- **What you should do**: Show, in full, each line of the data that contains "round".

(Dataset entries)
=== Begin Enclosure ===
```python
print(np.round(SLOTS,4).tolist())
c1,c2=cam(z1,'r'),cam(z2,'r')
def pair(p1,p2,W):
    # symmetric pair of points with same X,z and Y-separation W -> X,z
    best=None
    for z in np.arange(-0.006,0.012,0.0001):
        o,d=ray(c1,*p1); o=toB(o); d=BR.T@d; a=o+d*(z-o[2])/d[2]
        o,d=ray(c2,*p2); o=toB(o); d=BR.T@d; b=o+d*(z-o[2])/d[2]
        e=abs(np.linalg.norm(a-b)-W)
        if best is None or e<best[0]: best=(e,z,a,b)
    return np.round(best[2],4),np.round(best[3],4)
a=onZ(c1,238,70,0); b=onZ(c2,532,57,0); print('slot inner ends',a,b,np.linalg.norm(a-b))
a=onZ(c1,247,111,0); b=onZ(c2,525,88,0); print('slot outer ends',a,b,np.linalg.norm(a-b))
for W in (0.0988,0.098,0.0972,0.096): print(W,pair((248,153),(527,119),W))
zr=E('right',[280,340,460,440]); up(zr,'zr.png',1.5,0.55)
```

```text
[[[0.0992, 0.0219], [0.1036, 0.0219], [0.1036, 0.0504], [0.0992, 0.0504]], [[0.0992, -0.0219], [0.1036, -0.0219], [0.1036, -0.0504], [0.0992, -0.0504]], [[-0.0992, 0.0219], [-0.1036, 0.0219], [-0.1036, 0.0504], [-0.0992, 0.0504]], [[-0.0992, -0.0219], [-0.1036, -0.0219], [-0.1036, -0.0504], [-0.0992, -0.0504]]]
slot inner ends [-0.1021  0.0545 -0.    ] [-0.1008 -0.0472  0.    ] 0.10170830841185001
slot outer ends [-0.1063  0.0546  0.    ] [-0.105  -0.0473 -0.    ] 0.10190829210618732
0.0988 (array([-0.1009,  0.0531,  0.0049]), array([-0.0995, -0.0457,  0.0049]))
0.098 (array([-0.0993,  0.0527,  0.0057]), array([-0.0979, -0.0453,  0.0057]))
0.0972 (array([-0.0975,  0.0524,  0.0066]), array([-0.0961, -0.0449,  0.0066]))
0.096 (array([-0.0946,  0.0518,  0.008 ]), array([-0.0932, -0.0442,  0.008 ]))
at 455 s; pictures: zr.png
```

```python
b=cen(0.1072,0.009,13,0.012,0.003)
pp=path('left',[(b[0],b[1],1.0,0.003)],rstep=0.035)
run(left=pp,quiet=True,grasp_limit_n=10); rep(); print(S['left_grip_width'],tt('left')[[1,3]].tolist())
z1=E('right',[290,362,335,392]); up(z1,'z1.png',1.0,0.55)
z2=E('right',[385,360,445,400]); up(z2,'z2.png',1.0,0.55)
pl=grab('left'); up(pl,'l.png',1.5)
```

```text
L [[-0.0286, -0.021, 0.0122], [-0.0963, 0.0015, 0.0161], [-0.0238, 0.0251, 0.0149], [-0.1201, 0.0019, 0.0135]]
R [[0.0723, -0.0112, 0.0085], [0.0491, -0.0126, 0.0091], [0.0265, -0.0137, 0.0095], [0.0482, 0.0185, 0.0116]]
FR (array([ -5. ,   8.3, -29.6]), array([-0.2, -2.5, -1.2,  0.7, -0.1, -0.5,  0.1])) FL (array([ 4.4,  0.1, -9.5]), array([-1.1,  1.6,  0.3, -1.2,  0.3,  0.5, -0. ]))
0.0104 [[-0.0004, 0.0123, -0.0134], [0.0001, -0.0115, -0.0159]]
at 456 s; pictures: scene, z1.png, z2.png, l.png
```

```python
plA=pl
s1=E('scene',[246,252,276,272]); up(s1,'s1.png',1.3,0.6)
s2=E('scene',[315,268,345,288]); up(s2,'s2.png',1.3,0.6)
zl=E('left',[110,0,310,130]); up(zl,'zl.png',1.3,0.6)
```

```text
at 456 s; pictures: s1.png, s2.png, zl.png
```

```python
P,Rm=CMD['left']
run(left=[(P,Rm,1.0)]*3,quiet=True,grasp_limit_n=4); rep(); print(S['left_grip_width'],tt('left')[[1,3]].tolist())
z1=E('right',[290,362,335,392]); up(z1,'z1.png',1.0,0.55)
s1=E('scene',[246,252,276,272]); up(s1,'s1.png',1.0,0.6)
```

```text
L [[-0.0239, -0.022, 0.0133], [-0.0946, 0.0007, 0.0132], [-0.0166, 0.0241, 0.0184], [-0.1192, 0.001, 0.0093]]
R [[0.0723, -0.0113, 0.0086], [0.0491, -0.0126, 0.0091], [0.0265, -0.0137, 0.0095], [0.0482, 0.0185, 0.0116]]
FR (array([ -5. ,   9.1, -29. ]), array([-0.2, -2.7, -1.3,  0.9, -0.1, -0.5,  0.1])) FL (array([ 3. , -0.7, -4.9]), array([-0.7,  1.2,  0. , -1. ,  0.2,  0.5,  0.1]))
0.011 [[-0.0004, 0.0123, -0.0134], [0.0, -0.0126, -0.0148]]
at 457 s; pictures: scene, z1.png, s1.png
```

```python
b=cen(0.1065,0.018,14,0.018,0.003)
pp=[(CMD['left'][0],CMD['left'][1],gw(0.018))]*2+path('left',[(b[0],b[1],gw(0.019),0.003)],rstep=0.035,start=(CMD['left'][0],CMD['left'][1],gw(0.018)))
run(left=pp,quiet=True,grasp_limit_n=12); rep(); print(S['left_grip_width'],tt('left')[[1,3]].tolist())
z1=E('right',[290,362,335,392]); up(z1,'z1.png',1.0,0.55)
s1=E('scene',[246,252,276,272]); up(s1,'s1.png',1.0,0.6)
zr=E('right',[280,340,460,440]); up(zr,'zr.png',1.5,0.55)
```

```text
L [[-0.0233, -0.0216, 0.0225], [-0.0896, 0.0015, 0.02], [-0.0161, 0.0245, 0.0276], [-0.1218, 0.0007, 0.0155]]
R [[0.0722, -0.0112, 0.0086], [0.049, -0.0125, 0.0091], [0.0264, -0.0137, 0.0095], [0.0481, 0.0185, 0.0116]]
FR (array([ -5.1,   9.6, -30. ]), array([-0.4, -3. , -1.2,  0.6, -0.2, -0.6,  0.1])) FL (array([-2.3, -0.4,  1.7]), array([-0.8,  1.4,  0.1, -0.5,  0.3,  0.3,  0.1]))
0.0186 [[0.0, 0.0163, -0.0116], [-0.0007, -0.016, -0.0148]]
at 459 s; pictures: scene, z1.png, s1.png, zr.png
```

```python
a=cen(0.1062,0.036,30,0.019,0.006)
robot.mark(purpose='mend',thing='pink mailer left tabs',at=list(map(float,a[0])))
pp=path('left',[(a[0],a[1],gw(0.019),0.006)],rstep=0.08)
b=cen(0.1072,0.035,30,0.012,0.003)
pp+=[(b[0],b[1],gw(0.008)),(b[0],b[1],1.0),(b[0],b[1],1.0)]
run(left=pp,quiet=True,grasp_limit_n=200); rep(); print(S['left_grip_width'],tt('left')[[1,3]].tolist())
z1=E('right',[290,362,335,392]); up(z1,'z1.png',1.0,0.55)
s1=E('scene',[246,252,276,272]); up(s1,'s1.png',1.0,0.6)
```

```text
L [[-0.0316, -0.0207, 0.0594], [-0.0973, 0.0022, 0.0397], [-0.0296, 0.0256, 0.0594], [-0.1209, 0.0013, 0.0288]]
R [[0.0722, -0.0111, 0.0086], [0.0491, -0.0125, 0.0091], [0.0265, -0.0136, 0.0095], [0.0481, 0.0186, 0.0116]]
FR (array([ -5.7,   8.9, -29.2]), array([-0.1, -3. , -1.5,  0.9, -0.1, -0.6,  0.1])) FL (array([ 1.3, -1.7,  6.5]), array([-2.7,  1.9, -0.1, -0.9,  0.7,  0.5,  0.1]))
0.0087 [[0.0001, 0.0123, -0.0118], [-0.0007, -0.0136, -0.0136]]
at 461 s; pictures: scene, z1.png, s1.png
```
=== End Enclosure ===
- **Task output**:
print(np.round(SLOTS,4).tolist())
    return np.round(best[2],4),np.round(best[3],4)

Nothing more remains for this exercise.